- Conference: Independent
- Record: 5–5
- Head coach: John Rohde (2nd season);
- Home stadium: Pacific Memorial Stadium

= 1962 Pacific Tigers football team =

American college football season

The 1962 Pacific Tigers football team represented the University of the Pacific (UOP) as an independent during the 1962 NCAA University Division football season. Led by second-year head coach John Rohde, the Tigers compiled a record of 5–5 and were outscored by opponents 187 to 180. The team played home games at Pacific Memorial Stadium in Stockton, California.

==Schedule==

| Date | Opponent | Site | Result | Attendance | Source |
| September 15 | BYU | Pacific Memorial Stadium; Stockton, CA; | W 26–7 | 12,500–14,000 |  |
| September 22 | at New Mexico State | Memorial Stadium; Las Cruces, NM; | L 6–28 |  |  |
| September 29 | Santa Clara | Pacific Memorial Stadium; Stockton, CA; | W 28–6 | 9,500 |  |
| October 6 | San Diego Marines | Pacific Memorial Stadium; Stockton, CA; | W 14–7 | 6,000 |  |
| October 13 | at Los Angeles State | L.A. State Stadium; Los Angeles, CA; | W 34–13 | 3,400 |  |
| October 20 | at Oregon State | Parker Stadium; Corvallis, OR; | L 6–40 | 12,021 |  |
| October 27 | Washington State | Pacific Memorial Stadium; Stockton, CA; | W 13–12 | 11,500 |  |
| November 3 | San Jose State | Pacific Memorial Stadium; Stockton, CA (Victory Bell); | L 22–24 | 16,000 |  |
| November 10 | at San Diego State | Aztec Bowl; San Diego, CA; | L 18–32 | 12,500–12,700 |  |
| November 17 | at No. 6 Fresno State | Ratcliffe Stadium; Fresno, CA; | L 13–18 | 12,000 |  |
Rankings from AP Poll released prior to the game; Source: ;

==Team players in the AFL/NFL==
The following University of the Pacific players were selected in the 1963 NFL draft.

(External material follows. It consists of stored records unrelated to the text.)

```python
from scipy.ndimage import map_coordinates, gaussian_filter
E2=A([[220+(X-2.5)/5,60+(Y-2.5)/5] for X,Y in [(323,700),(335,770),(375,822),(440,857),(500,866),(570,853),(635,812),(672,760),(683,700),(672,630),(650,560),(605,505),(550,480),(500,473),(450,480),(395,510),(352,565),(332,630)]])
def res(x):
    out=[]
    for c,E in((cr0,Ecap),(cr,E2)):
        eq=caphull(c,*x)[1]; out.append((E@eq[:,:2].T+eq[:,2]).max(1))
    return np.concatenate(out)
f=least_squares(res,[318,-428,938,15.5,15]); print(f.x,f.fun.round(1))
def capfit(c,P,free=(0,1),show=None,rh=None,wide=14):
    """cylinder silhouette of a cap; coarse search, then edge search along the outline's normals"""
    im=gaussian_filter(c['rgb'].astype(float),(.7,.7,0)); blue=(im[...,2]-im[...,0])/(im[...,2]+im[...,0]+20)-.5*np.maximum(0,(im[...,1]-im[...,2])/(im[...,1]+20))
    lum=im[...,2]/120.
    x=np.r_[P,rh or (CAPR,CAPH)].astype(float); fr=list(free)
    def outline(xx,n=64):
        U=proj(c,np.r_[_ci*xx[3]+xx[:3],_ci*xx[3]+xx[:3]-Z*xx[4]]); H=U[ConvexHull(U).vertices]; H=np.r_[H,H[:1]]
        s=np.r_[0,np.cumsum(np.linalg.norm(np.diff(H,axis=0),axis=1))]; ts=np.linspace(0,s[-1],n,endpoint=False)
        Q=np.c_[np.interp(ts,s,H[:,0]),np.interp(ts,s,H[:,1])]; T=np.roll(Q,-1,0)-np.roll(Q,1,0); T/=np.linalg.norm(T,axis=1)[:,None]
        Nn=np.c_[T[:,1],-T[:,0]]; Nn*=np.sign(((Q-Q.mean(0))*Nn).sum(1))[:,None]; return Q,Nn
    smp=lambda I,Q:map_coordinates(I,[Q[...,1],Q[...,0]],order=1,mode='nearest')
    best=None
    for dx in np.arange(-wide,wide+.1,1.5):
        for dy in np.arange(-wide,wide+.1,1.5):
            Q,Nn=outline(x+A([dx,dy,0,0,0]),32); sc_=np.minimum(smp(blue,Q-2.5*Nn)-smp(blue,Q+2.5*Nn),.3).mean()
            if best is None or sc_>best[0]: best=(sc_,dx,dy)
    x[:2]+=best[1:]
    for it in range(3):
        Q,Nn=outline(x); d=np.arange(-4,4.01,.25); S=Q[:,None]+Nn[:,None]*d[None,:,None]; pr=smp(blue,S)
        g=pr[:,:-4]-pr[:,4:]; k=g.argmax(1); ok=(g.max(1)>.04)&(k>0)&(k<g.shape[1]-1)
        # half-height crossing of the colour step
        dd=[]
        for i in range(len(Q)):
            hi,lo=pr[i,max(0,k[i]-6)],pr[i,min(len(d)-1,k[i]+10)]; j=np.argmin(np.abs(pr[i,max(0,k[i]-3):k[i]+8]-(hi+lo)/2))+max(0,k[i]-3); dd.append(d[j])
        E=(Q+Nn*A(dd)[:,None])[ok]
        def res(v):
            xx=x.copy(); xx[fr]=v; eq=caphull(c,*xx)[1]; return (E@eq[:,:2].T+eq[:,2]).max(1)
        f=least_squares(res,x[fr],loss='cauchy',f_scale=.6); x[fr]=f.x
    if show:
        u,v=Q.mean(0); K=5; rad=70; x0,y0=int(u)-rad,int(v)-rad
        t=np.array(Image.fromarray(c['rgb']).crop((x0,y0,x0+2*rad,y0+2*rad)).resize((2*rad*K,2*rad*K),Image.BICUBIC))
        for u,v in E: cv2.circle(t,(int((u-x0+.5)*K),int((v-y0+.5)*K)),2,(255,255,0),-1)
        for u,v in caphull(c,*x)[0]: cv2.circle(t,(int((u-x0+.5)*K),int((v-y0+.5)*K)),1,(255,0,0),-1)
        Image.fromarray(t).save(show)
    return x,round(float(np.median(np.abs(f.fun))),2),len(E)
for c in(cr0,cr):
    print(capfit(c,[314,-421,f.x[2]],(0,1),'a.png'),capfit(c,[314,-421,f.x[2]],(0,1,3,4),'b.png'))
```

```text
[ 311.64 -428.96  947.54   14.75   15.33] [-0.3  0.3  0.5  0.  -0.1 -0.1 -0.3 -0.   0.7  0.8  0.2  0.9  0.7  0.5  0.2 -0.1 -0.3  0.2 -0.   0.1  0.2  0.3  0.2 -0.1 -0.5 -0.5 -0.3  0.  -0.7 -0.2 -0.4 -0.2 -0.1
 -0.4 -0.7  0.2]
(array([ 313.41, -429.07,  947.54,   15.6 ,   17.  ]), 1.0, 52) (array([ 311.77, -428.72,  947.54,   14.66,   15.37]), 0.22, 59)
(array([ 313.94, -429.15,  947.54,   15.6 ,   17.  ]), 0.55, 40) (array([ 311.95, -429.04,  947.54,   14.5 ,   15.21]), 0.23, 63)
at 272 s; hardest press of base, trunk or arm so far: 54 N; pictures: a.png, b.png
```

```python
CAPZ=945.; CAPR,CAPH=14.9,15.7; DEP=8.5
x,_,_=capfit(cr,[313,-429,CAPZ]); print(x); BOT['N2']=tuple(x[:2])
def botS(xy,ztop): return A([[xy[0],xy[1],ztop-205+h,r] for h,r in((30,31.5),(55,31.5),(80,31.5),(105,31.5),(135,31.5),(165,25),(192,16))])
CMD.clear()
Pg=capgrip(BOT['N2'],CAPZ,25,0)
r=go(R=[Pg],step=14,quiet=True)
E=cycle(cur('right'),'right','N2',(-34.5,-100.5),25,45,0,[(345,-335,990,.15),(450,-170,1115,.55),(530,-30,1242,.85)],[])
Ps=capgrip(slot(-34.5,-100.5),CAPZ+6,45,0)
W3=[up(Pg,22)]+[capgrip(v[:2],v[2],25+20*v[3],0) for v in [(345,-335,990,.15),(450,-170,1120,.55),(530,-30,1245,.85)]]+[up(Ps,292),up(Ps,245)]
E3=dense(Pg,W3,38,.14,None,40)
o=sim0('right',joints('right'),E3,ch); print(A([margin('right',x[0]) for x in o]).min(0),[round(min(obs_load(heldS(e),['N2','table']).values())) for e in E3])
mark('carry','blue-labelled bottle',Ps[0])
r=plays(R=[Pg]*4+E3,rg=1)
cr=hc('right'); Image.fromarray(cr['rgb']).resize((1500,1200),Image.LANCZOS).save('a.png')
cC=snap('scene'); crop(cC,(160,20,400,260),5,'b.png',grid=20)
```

| Player | Position | Round | Overall | NFL team |
| Roy Williams | Defensive tackle | 2 | 27 | Detroit Lions |

The following University of the Pacific players were selected in the 1963 AFL draft.

| Player | Position | Round | Overall | AFL team |
| Roy Williams | Defensive tackle | 4 | 26 | San Diego Chargers |

The following finished their college career at Pacific, were not drafted, but played in the AFL starting with the 1963 season.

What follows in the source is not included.